9. Is it worth buying Marriott points?
Marriott points are some of the best timeshare products available, so it is definitely worth buying Marriott points on the resale market. The discounted prices of resales make this an easy choice to open you up to the vast network of Marriott timeshare resorts around the world.
Almost 70 resorts in the U.S. and overseas are part of the Marriott timeshare network, giving points owners amazing flexibility when choosing a vacation destination. You could choose a different resort each year and, because there are no restrictions on using these points when buying Marriott points as resales, you can look forward to unique vacations every year.
The real worth is in the discounts you get when buying resale. Buying Marriott points through the resorts or Marriott sales centers will set you back about $14 per point. That quickly adds up when looking at how many points it takes for a week’s vacation in a resort such as Marriott Newport Coast Villas. At minimum during the slow season, you are looking at nearly 3,000 points. Even a summer trip to Orlando at Marriott Grande Vista for a week in a one-bedroom unit would take over 1,700 points. That’s $24,000 for the points you’d need if bought directly from Marriott.

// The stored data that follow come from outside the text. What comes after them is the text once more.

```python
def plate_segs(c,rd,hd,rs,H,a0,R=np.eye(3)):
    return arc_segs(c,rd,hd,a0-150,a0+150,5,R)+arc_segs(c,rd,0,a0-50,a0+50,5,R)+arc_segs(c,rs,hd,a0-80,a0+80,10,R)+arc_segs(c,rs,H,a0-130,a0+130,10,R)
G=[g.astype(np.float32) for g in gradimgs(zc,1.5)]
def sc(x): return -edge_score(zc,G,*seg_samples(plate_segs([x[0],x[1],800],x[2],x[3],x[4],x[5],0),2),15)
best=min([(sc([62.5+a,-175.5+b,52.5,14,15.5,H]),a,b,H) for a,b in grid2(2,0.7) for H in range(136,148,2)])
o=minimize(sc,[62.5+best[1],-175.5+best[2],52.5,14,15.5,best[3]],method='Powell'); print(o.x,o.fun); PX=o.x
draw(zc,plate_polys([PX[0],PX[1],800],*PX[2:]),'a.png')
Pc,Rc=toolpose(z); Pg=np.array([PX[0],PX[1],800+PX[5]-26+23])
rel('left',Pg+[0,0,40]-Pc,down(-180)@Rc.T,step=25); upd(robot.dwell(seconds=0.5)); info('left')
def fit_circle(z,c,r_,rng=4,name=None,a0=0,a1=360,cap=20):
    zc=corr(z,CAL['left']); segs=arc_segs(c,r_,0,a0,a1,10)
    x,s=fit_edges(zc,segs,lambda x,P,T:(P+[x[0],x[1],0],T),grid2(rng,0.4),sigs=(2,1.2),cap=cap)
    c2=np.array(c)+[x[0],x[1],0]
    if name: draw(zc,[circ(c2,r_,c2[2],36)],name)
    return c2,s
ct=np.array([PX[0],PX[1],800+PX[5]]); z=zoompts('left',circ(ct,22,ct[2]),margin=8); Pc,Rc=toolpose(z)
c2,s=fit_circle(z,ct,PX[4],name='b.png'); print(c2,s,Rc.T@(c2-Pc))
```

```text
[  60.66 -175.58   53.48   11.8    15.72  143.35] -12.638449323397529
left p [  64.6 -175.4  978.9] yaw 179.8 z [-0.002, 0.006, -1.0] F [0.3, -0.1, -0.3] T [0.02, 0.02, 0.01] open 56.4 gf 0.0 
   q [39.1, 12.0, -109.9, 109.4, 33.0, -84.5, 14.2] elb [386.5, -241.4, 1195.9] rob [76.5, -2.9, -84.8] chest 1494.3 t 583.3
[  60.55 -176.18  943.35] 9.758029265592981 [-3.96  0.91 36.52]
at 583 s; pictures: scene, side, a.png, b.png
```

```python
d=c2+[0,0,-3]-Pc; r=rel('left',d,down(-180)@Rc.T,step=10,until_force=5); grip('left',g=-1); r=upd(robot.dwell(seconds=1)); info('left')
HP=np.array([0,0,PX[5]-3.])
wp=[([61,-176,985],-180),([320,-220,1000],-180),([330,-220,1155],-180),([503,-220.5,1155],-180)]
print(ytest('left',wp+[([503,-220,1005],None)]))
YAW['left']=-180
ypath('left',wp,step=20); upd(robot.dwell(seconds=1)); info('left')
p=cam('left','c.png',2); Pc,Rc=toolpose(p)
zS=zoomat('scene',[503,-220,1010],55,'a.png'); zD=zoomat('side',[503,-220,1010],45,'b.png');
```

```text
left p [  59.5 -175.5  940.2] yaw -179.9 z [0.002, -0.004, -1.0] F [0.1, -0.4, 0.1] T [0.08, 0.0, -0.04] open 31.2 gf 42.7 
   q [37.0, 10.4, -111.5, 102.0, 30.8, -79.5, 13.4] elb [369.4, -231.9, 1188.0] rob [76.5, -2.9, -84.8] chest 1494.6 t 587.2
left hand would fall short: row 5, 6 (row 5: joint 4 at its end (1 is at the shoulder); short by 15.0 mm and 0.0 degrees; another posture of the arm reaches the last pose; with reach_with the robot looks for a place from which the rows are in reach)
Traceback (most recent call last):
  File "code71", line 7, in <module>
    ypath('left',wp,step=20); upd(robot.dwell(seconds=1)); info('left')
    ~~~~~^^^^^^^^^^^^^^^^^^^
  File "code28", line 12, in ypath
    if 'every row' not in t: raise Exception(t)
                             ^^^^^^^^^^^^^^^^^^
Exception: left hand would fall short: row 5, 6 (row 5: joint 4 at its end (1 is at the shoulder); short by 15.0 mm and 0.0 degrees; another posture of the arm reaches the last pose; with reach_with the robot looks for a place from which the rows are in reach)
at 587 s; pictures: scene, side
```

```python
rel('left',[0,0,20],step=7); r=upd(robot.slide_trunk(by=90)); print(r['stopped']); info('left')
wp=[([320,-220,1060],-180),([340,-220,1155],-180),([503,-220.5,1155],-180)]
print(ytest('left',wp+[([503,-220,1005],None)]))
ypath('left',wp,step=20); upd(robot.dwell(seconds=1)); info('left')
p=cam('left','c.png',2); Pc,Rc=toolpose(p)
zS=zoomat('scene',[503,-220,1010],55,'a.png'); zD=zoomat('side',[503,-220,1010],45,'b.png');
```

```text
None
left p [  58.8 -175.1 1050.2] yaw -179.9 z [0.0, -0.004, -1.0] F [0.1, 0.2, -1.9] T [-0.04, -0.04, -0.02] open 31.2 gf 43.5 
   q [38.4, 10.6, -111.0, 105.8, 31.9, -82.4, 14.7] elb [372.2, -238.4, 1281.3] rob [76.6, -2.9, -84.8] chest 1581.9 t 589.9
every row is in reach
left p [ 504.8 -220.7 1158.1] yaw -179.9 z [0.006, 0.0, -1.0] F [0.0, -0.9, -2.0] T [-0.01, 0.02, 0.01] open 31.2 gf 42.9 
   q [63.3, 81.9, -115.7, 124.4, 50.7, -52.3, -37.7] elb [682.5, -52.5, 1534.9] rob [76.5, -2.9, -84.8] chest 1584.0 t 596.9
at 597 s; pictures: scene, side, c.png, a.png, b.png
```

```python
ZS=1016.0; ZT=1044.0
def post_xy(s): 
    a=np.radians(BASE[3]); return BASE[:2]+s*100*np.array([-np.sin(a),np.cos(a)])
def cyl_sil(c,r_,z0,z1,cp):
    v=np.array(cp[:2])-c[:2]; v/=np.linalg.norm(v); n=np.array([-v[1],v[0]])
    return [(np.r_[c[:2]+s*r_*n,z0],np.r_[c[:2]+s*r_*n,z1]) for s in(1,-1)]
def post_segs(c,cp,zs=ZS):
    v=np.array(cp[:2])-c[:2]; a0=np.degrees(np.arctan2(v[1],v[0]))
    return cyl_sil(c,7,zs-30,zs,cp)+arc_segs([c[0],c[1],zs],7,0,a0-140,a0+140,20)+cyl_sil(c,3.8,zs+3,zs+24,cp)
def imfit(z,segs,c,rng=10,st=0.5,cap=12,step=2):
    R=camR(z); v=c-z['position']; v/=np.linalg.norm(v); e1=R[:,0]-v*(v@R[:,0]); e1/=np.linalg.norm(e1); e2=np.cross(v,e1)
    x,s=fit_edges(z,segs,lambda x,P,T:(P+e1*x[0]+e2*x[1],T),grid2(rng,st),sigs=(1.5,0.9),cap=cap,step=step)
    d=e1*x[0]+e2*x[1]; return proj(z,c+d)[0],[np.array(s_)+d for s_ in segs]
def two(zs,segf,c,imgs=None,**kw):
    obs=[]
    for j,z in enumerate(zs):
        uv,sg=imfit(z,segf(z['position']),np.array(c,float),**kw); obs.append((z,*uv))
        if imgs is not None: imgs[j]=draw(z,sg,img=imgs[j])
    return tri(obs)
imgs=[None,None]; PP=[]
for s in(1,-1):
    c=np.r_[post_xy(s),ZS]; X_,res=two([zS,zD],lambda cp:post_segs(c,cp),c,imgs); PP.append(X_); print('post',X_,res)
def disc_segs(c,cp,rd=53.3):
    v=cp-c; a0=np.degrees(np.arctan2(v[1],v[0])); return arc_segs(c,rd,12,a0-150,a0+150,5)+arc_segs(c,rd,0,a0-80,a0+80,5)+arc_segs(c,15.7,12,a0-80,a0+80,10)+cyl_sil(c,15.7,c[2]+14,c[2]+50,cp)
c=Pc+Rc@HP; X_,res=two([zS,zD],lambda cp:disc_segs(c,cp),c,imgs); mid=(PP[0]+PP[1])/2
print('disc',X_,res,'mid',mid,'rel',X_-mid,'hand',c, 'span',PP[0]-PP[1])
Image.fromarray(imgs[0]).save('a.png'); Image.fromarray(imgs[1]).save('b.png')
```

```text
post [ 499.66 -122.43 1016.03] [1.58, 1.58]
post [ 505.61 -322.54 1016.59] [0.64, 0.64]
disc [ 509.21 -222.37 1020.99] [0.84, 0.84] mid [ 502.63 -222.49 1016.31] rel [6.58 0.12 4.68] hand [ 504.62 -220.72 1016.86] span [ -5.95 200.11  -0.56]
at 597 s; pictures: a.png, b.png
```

Compare that with the resale costs of Marriott points and there is no comparison. A glance at sites such as BuyaTimeshare.com shows prices advertised as little as $3 per point, with the majority of prices under $10. That’s thousands of dollars, and in some cases tens of thousands of dollars, in savings by buying the same product on the resale market. And remember that those prices are the asking prices before any negotiations begin with prospective buyers.